The Gift of Good Land, Wendell Berry, 1981, Counterpoint,USA

 

“The forest could not survive because we could not see it; we saw clear fields.  The prairies could not survive because in their place we saw cornfields and pastures sowed to the cool-season grasses of the old world.  And this habit of assigning a higher value to what might be than to what is has stayed with us, so that we have continued to sacrifice the health of our land and of our own communities to the abstract values of money making and industrialism.”  pg 82

 

I enjoyed bed and breakfast at the Farmhouse B&B in Barwick near Yeovil this last Friday and Saturday nights.  The breakfast room contains a fantastic library of literature, history, politics, religion, some fiction and much more.  I happened to pick up this book and found the quote above.  Barwick is just a hamlet.  There I found the peace and quiet I crave more and more as the years grow on me.  With the quiet and time to reflect, I let myself become somewhat depressed over the impact and truth of the above. 

 

In my book, Planet as Self, I ask: why do we not love the Earth, Gaia?  My answer is that it is because we don’t know who we are.  We have lost the connection, the realisation perhaps of our higher self, the self that is the planet.  We are taught that we live ON a planet when actually, we are the planet similar to how the leaves are the tree.  Think about it, is the tree its roots?  Is it its trunk, branches, bark?  All these so called parts – as human language labels them – are the tree.

 

We are taught, as unbelievable as it may appear to some, that the planet is inanimate – dead, with live bits clinging to the surface.

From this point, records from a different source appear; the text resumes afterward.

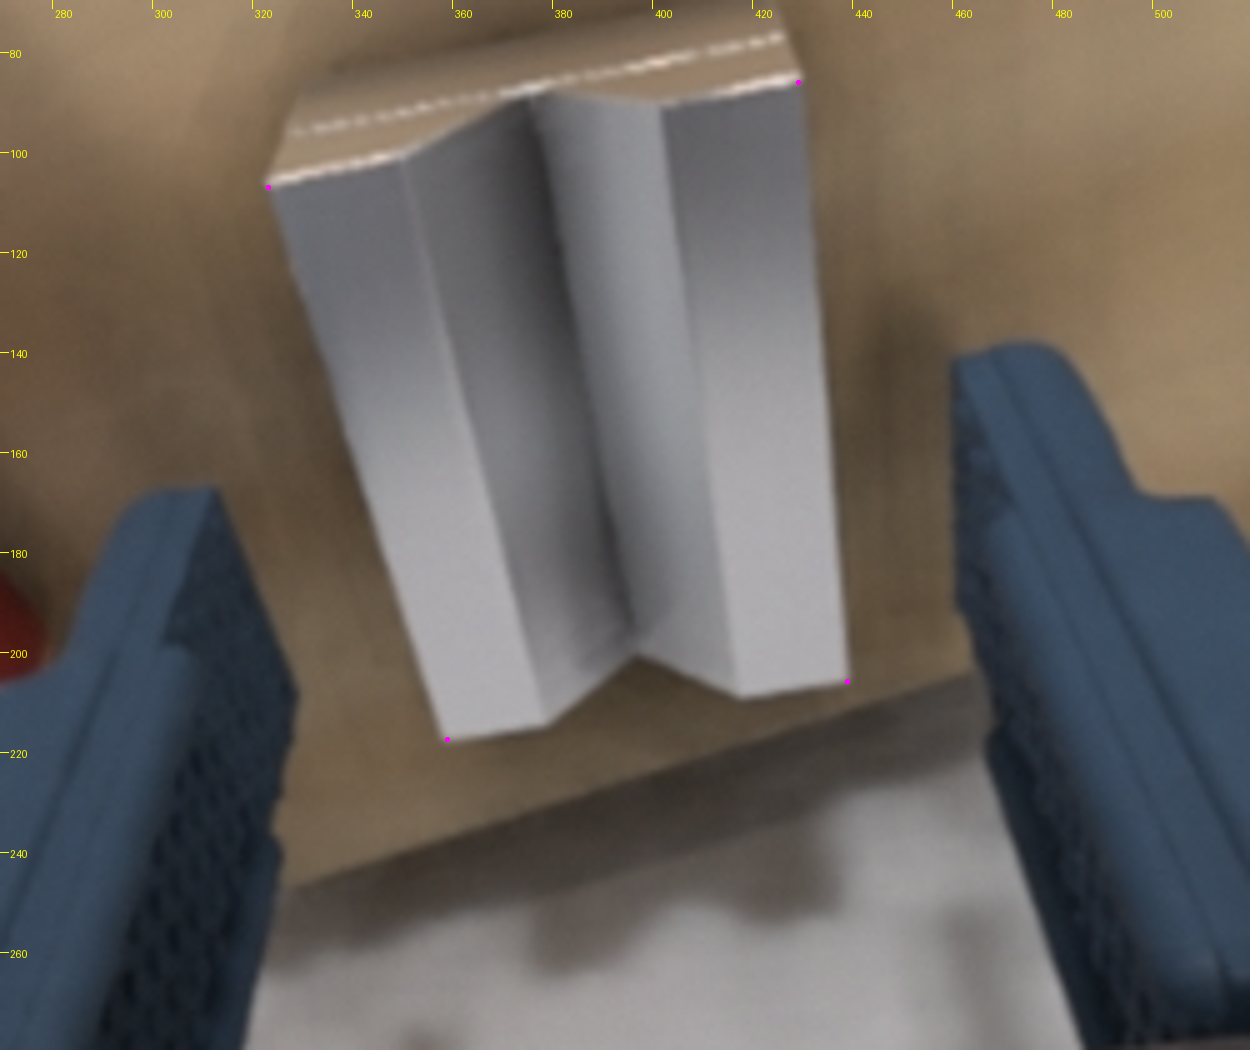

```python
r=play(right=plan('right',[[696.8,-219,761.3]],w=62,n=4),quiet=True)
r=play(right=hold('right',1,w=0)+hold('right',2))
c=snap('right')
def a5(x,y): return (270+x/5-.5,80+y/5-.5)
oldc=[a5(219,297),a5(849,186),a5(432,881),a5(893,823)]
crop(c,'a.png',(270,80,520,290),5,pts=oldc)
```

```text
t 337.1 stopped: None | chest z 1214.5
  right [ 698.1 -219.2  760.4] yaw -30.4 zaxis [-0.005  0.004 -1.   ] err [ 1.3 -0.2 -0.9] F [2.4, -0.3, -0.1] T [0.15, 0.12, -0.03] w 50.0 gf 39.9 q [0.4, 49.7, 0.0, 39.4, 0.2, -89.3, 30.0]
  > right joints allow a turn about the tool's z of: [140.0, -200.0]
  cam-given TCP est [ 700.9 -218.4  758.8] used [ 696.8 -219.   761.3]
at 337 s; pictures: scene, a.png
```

Stop and think about it, please.  How does life emerge from non-life?  There attempts to explain this, for instance, the hot bubbly, chemical soup that just happened to spring forth life.  Emergent properties within matter.  It may be our dichotomies that obscure our vision, our understanding.  Those same people who go with the emergent properties story must agree that science will not and perhaps cannot agree as to just what it is life and what is not life.  Without that answer, then to say that life just emerges from within somewhere, somehow doesn’t really help us much to understand existence. 

 

At the present moment in history, there is far more evidence to support the idea of a living planet, a conscious planet than the idea of inanimate matter that just happened to conjure up life from non-life.  The Gaia theory suggests that the Earth behaves as if it is a living organism.  Many scientists agree on this.  “As if.”  However, let us be honest with ourselves, if it walks like a turtle, looks like a turtle, eats what turtles like to eat, pulls in its head and feet when threatened, then it is a turtle.  Why not?  How else do you recognise a turtle? 

 

“We will not fight to save what we do not love.”  Stephen Jay Gould.  Yes, Stephen has a good point here.  As long as the planet is “out there.”  As long as we feel the separation and continue to think that Nature is to be somehow overcome and controlled we will remain still.  I ask myself, how much sacrifice is the planet worth?  I am not happy with my answer, are you happy with yours?